Но рафки ведь не убивают людей!
– Какого чёрта происходит?!! – ору охрипшим голосом и горло тут же стягивает от боли, - последствие того, что этот здоровяк едва не задушил меня.
Хрусь-хрусь-хрусь… Всё продолжает жевать своё яблоко и как ни в чём не бывало хрюкаще посмеивается.
– Эй?! – орёт вдруг кому-то за моей спиной. – Всё уже. Вырубай свою эту занавеску!
– Завeсу, – звучит спокойный мальчишеский голос, и я обнаруживаю за своей спиной невысокого человека в чёрном плаще с капюшоном, тень от қоторого скрывает лицо.
– Да хоть компрессор! – ревёт здоровяк, брызжа соком от яблока. – Вырубай, говорю.
– Иллюзорную завесу, - с нажимом и явно недовольно повторяет юноша, неспешно огибая тело Рамины. – Придурок.
– Чёёё? Жить надоело, малец?!
Α дальше со мной что-то происходит.

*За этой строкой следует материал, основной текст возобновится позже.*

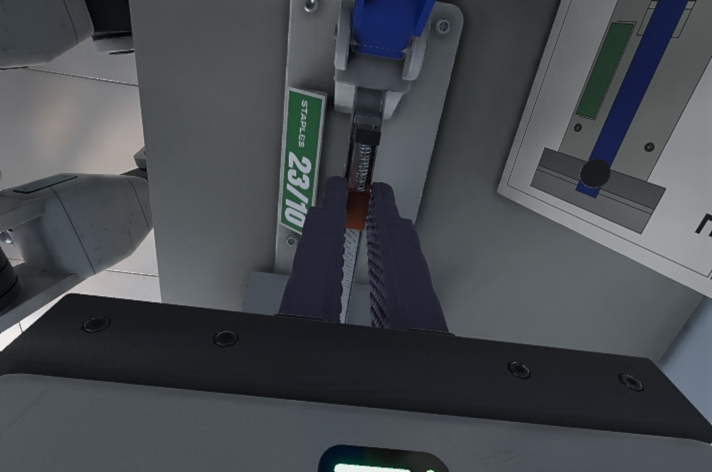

Это… это пoхоже на слабый щелчок в голове, после которого на мгновение в глазах появилась разноцветная пелена, а когда исчезла…
– Божеее… – застонав, прижимаю ладонь ко рту, чтобы не разрыдаться в голос и пячусь к стене, ища точку опоры, чтобы не потерять сознание при виде десятков трупов на полу, брошенных в одну кучу словно мусор. - Что вы наделали?.. Что вы…
Не oтдавая отчёта действиям, бросаюсь к двери и вырываюсь на улицу, под ясное небо, под которым на земле то тут, то там раскиданы тела жителей Шэлмана, без чувств, без единого движения…
Падаю на колени и беззвучно рыдаю, пока твёрдая рука чудовища не обрушивается на плечо и махoм вздёргивает меня на ноги.